As the Australian government, like all governments with their own sovereign currency is not fiscally constrained, and can create as many Australian dollars as it chooses (apart from spending excessively locally that inflation results), what would stop the Australian government using ‘created’ $AU to go on an international spending spree to buy up the world’s corporations, property, agricultural land, fine art, precious metals and any other nice to have foreign assets?
To Xanti, Jerry Brown ant Stelios:
Thank you all very much for your answers, I think I understand now. Even though the bond sales reduce the deposits of the ones who buy bonds, this is unlikely to affect the possible inflationary pressure of new demand, as bonds are very liquid and the households already had a desire for savings. And the overall amount of assets still rise no matter what.
Thanks again!
No surprise here. All the IMF presidents are European.

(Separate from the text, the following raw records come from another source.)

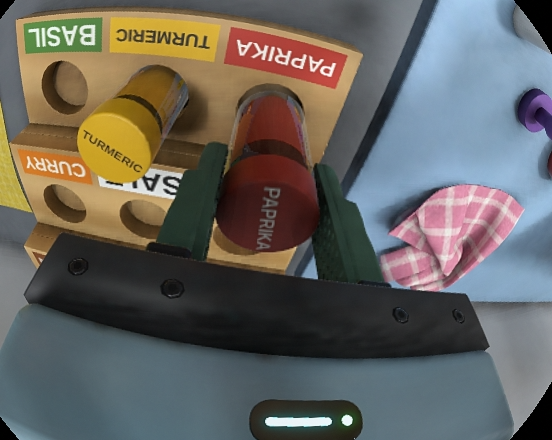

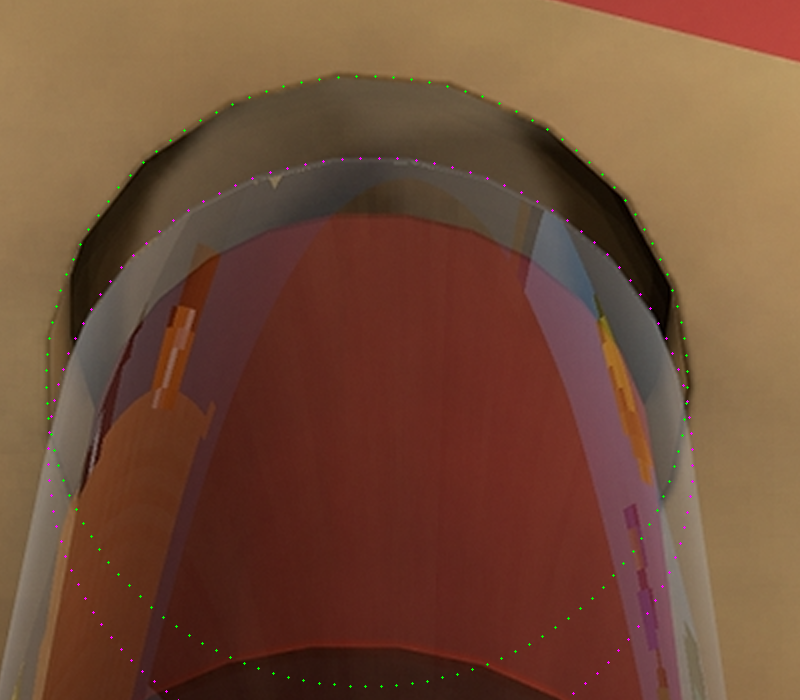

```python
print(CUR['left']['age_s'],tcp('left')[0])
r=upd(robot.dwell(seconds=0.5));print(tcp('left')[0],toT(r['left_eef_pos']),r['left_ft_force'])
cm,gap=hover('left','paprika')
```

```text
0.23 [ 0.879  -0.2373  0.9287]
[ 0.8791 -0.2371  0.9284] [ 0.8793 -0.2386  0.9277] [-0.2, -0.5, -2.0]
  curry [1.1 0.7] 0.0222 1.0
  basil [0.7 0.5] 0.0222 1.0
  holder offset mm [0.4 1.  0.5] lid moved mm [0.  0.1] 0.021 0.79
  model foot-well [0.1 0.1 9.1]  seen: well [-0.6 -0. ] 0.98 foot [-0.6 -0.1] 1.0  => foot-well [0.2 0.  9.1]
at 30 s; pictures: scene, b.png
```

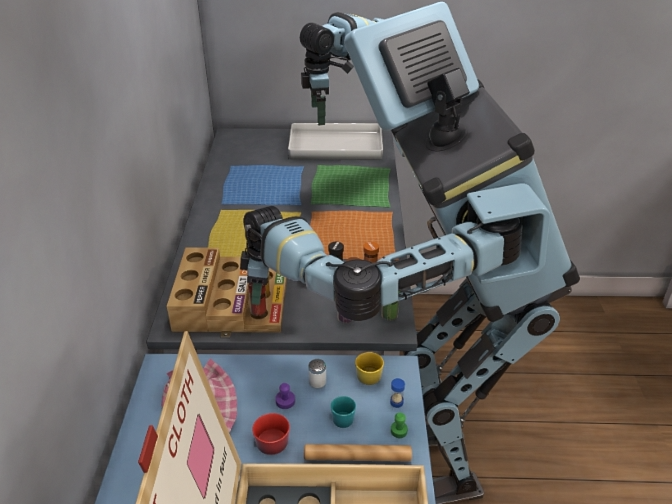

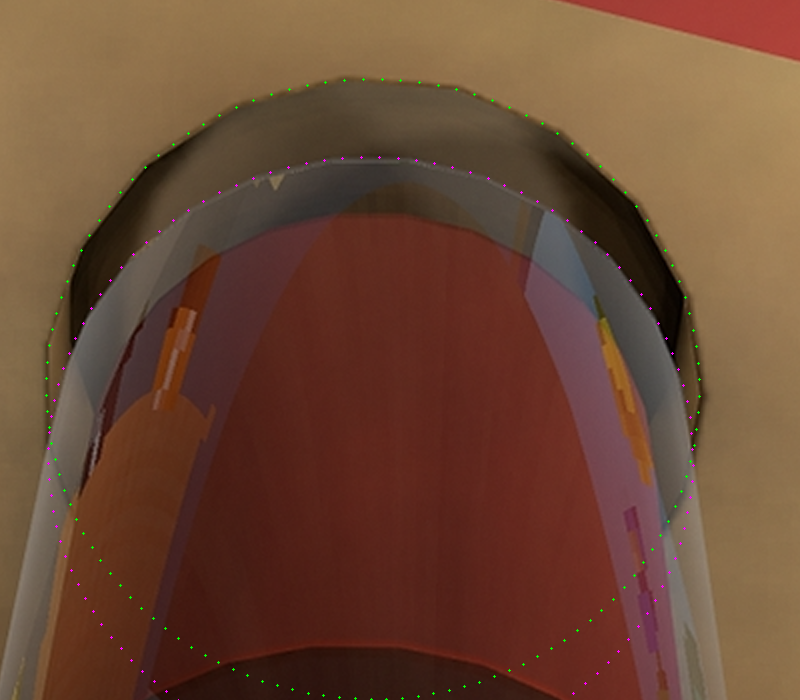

Most have been ministers in cabinets. The last three, Rodrigo Rato, Dominique Strauss-Kahn and Christine Lagarde have demonstrated reckless behavior and connivance with corruption. Rato has been incarcerated several times and is being prosecuted in several corruption cases. Strauss-Kahn is a lecherous rapist. Lagarde was involved in the Tapie case. How can anything decent come out of that organization?
Andreas Bimba,
When Australia sells the world it’s resources that it has produced it gets paid in the local currency and this sits in the buyers central bank. So Australia does not need to create $AU to go on a world wide spending spree.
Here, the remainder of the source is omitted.